Шарп не слышал крика. Сейчас он не внял бы даже трубному гласу с небес, но команда задрожала от нетерпения. Добыча снова замаячила на горизонте, а значит, охота продолжалась.
Глава восьмая
Для «Пуссели» настали счастливые дни. Далекий парус на горизонте действительно принадлежал «Ревенану», но капитану Чейзу никак не удавалось подойти к французам так близко, чтобы прочесть на борту название. Однако матросы уверяли, что узнают бизань французского линкора. Сколько бы Шарп ни рассматривал в подзорную трубу чужие паруса, он не мог понять, что особенного видят в них матросы. Между тем моряки утверждали, что паруса «Ревенана» плохо заштопаны и потому висят криво. «Ревенан» и «Пуссель» были близнецами, шли с одинаковой скоростью, а бог ветров поровну осыпал противников своими милостями.
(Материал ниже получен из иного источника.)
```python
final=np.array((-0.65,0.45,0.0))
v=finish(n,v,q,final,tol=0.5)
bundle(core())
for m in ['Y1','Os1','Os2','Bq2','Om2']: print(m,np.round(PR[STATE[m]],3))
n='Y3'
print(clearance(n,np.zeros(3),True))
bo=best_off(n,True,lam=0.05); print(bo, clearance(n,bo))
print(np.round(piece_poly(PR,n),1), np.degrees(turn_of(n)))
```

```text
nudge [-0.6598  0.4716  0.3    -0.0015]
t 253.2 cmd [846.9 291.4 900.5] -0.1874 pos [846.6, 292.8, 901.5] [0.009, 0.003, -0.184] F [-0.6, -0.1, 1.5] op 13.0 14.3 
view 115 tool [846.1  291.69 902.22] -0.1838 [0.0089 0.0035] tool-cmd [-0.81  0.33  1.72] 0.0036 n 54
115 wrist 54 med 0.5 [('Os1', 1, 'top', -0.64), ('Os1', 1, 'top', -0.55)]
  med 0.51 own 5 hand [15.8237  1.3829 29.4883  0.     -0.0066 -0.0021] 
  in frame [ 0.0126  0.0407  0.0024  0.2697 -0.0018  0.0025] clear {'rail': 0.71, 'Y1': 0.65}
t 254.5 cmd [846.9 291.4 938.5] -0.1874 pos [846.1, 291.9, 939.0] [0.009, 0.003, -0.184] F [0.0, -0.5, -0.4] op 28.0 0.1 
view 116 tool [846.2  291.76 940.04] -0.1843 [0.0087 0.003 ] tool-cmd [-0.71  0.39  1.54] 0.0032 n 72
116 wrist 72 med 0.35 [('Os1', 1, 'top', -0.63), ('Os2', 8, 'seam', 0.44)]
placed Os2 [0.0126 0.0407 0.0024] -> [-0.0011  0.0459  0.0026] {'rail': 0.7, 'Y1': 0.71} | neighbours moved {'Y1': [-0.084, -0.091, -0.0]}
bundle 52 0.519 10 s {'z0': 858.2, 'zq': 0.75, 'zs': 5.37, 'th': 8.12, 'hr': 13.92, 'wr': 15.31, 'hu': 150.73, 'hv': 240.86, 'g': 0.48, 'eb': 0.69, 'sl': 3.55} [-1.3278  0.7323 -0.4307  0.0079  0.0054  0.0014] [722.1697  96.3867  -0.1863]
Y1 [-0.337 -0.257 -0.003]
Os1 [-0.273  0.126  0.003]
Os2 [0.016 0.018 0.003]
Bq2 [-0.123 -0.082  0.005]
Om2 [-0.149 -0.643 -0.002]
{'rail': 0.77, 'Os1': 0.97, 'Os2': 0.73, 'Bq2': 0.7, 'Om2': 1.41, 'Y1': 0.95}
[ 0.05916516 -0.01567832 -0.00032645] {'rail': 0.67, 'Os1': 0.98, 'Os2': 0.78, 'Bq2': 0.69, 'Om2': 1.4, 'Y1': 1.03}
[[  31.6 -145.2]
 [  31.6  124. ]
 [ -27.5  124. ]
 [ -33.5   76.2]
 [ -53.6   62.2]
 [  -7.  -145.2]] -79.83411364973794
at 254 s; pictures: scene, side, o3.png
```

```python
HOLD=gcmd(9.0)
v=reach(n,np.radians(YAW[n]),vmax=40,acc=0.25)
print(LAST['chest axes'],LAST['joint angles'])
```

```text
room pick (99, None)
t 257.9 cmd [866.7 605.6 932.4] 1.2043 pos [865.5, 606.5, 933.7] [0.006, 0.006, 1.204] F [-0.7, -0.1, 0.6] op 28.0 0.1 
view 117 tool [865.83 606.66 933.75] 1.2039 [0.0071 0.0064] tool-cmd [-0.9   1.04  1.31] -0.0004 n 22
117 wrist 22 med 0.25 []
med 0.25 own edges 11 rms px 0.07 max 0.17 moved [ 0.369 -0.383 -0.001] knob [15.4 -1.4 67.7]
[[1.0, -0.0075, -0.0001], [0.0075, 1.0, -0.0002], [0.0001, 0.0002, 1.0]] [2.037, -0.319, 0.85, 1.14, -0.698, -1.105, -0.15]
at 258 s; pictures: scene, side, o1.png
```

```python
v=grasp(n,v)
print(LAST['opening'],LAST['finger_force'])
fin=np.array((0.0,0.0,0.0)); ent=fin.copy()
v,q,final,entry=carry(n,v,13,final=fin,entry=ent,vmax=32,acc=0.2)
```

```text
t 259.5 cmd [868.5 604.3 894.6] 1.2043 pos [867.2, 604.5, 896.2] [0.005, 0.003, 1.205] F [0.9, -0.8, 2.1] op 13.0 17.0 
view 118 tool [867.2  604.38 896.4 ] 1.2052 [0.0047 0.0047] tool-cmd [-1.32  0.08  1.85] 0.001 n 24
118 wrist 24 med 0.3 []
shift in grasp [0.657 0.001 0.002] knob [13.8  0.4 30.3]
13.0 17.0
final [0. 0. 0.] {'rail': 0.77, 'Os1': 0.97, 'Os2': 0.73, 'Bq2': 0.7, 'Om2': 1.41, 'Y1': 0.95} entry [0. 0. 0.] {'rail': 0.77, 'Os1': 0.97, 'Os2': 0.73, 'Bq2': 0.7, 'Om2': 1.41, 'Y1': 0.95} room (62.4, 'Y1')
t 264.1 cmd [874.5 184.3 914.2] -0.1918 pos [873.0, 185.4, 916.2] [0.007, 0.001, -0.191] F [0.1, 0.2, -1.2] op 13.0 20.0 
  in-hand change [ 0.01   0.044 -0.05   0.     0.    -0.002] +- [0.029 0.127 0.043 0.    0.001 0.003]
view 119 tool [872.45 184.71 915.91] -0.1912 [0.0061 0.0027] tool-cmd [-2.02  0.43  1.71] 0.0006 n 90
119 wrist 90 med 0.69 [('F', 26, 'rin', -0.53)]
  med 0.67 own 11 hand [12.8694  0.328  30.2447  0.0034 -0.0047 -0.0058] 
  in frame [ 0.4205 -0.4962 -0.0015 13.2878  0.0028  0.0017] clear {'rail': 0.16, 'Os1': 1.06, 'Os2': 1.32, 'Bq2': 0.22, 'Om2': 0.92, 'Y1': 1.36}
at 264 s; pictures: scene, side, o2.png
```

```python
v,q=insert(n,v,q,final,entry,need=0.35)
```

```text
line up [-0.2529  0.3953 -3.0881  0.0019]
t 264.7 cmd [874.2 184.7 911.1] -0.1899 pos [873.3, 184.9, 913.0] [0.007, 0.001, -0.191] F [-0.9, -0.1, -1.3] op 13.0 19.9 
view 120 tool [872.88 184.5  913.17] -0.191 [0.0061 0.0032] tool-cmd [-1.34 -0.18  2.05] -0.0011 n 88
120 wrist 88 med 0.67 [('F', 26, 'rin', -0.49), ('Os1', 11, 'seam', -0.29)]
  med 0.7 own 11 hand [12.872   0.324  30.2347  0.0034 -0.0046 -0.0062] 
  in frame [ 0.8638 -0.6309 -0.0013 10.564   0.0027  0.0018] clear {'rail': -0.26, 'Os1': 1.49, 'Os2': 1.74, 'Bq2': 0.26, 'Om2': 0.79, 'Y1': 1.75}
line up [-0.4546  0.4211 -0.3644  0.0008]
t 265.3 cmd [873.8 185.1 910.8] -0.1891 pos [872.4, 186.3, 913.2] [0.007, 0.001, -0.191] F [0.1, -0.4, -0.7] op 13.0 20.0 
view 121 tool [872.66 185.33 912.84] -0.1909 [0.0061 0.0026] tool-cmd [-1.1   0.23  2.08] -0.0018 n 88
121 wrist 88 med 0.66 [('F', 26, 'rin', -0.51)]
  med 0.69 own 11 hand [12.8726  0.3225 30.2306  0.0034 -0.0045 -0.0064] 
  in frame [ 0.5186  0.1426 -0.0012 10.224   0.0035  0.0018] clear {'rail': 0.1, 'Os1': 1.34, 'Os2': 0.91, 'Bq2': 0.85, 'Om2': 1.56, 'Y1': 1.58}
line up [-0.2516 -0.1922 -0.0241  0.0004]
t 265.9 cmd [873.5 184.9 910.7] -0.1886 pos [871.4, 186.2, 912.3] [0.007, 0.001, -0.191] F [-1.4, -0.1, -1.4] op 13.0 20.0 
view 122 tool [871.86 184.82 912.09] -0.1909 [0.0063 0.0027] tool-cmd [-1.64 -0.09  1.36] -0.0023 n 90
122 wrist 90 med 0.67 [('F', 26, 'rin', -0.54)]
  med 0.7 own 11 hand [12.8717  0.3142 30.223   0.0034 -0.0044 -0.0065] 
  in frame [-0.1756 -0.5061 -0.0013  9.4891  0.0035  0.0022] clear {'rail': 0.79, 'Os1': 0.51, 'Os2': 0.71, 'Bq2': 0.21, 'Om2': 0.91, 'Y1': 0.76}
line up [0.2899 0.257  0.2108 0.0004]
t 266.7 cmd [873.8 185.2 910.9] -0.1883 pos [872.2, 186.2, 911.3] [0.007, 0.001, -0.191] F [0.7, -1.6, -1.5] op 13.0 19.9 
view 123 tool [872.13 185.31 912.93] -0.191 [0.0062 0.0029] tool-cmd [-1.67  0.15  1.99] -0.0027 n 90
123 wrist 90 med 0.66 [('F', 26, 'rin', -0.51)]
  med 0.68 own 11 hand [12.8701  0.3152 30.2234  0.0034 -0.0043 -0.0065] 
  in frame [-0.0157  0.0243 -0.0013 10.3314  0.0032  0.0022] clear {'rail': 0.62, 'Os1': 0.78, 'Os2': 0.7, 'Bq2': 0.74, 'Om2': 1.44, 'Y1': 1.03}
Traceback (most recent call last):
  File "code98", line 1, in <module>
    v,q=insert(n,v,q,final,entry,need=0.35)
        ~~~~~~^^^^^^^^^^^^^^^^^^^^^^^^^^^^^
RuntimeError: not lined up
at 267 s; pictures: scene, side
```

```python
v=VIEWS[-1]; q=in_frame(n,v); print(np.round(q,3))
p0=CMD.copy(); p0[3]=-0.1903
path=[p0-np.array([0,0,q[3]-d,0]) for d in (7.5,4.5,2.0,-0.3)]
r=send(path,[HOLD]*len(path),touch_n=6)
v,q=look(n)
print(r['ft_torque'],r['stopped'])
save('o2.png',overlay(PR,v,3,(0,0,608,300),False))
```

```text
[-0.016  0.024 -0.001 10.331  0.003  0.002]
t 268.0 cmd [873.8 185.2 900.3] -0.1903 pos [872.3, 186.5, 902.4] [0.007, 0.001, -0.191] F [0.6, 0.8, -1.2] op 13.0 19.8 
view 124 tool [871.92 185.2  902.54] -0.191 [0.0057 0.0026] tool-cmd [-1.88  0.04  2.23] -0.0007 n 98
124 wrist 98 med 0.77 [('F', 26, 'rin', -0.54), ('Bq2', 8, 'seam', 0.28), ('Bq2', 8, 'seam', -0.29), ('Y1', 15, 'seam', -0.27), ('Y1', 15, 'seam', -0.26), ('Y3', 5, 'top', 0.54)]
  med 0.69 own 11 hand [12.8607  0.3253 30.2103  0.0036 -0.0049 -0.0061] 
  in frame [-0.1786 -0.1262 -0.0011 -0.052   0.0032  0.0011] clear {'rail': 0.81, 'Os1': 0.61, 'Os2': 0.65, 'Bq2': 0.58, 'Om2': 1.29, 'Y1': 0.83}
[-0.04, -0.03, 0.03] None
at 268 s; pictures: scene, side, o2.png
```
Оба парусника огибали громадный африканский материк, но «Пуссель» шла западнее и до экватора сохраняла преимущество. Затем французы должны были повернуть восточнее, чтобы пристать к берегу. Каждую ночь капитан сходил с ума от беспокойства, страшась потерять добычу, но наутро «Ревенан» снова и снова возникал на горизонте. Ни разу матросам Чейза не удалось перехитрить умелых моряков из команды капитана Монморана. Если Чейз менял курс, чтобы сблизиться с французским линкором, Монморан ловко повторял маневр, и английскому капитану приходилось, чертыхаясь, возвращаться к прежнему курсу. Чейз молился, чтобы француз согласился принять бой, но Монморан стойко избегал искушения. Он уверенно вел свой корабль во французскую гавань или в гавань французской союзницы Испании, а на борту «Ревенана» плыл человек, собиравшийся помочь Франции превратить Индию в британскую могилу.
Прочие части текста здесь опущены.